Salt is a Python-based open source configuration management software tool, and a remote execution engine. See the Using Salt for a quick intro on how Salt works.

Salt terminology

See the Glossary page for an explanation of the terminology used in Salt.

How is Salt set up?

We are using Salt version 2015.8.10.

Files layout

All of the Salt files are in the saltstack/ directory which can be seen below:

saltstack/
├── etc/      // Salt master and minion configurations
├── pillar/   // Salt Pillar 
├── reactor/  // Salt Reactor 
├── salt/     // Salt States
└── vagrant/  // Salt files and keys for Vagrant

The Salt master server needs to have the state, pillar and reactor data in its file roots. This is defined in saltstack/etc/master.conf

Salt Top files

To determine which minions receive which state and pillar data, Salt uses "Top files" (.sls). See the Salt Top file docs for more information on how we target different minions.

The Top files for this project:

Salt Grains

Salt Grains store information about the underlying system such as OS version. If you take a look at the Top files from the section above above we use grains to target some of the minions.

We use grains to define the which version of the Minecraft packages to use, as seen in the grain example below.

Grain example for a Minecraft minion

# The role of this machine.
role: minecraft

# Minecraft Forge server version. See /pillar/minecraft/forge/
forge_version: 189

# ComputerCraft mod version. See /pillar/minecraft/mods/computercraft/
computercraft_version: 179

# Determines how much memory Minecraft uses. See /pillar/minecraft/sizes/
size: verysmall

Working with Salt

Note: Most of these commands should be run in a terminal on the Salt master server as a privileged user. You can run commands a privileged user by prepending sudo to the commands.

Getting the status of minions

Note: This is not a real ICMP ping, but rather a Salt test.

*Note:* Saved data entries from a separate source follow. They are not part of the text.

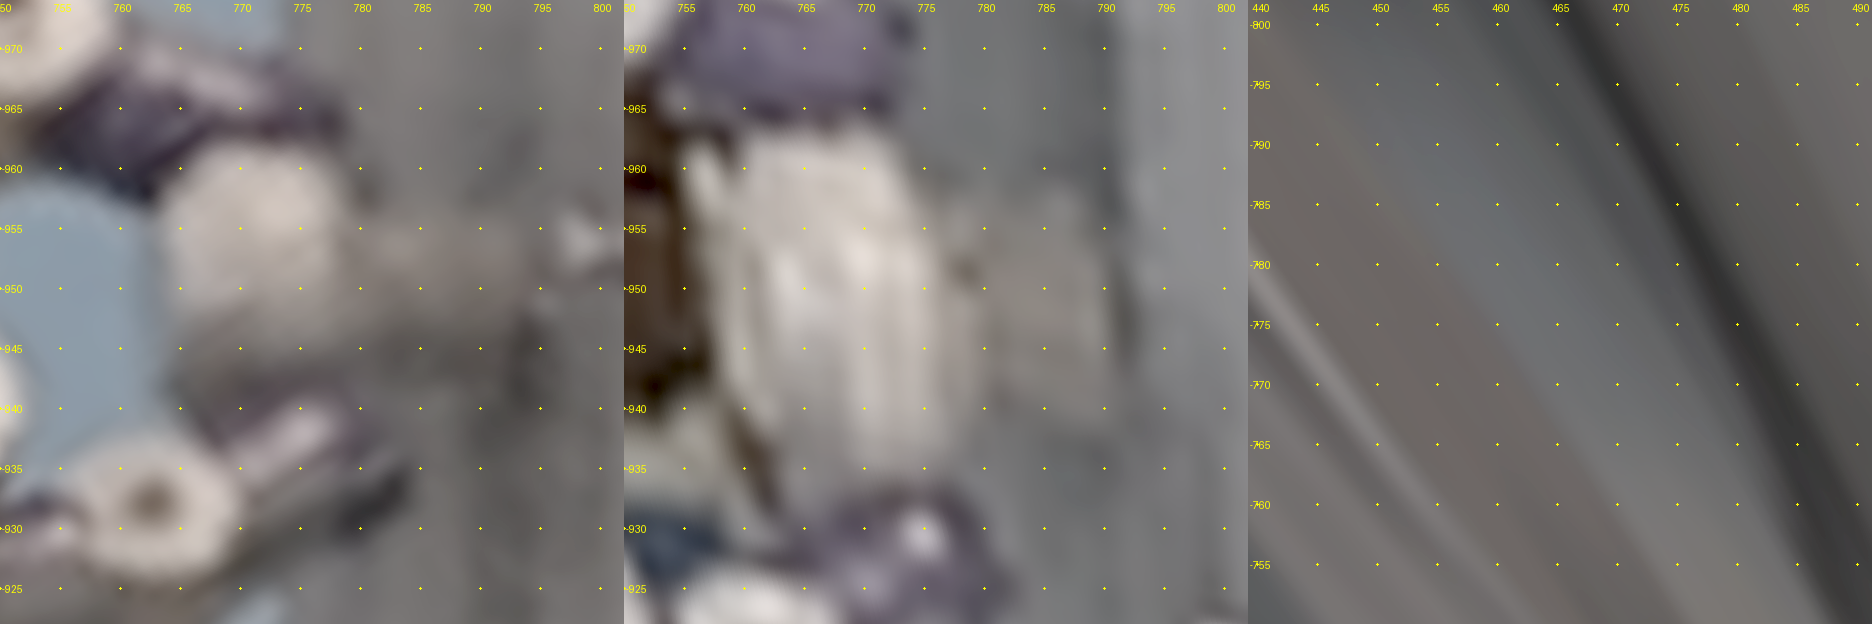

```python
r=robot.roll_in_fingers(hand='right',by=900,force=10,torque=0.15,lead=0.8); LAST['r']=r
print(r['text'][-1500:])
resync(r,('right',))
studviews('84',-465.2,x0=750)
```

Check status of all minions:

salt '*' test.ping

Check status of a single minion:

salt <minion-name> test.ping  

Applying state changes to minions

First do a dry run to see what state changes will be applied:

salt <minion-name> state.apply test=True

Actually apply the state changes to the minion:

salt <minion-name> state.apply

Getting pillar and grain information

You can read out the pillar and grain data for a minion by running the following:

salt <minion-name> pillar.items
salt <minion-name> grains.items

Salt Cloud

Salt Cloud is the part of Salt that enables it to manage virtual machines on a variety of cloud platforms. This interface is tightly integrated with Salt, and new virtual machines are automatically connected to your Salt master after creation.

We use Salt Cloud in the project to integrate with the Azure infrastructure, so that we may dynamically create Minecraft instances. See Getting Started With Azure for more information on how Salt Cloud integrates with Azure.

In order for Salt Cloud to know which cloud platform and which type of virtual machine to create, it uses Salt Cloud providers and profiles configuration files.

We have defined these in saltstack/pillar/cloud.sls.

Salt Cloud provider

The Salt Cloud provider defines which cloud platform to use, any necessary credentials and certificates and other settings.

Here's a simple example provider for Azure:

my-azure-config:
  driver: azure
  subscription_id: 3287abc8-f98a-c678-3bde-326766fd3617
  certificate_path: /etc/salt/azure.pem

Salt Cloud profiles

Salt Cloud profiles are extensions of the provider configurations. The profiles define features, such as size, of the minions created by Salt.

A simple example profile for Azure:

azure-ubuntu:
  provider: my-azure-config
  image: 'b39f27a8b8c64d52b05eac6a62ebad85__Ubuntu-12_04_3-LTS-amd64-server-20131003-en-us-30GB'
  size: Small
  location: 'East US'
  ssh_username: azureuser
  ssh_password: verybadpass
  slot: production
  media_link: 'http://portalvhdabcdefghijklmn.blob.core.windows.net/vhds'
  virtual_network_name: azure-virtual-network
  subnet_name: azure-subnet

Using Salt Cloud

Note: The Azure cloud infrastructure needs to be up and running in order for Salt Cloud to be able to create and manage nodes.

Before using Salt Cloud, remember to take a look the Cloud pillar file, saltstack/pillar/cloud.sls to see what provider and profiles are available.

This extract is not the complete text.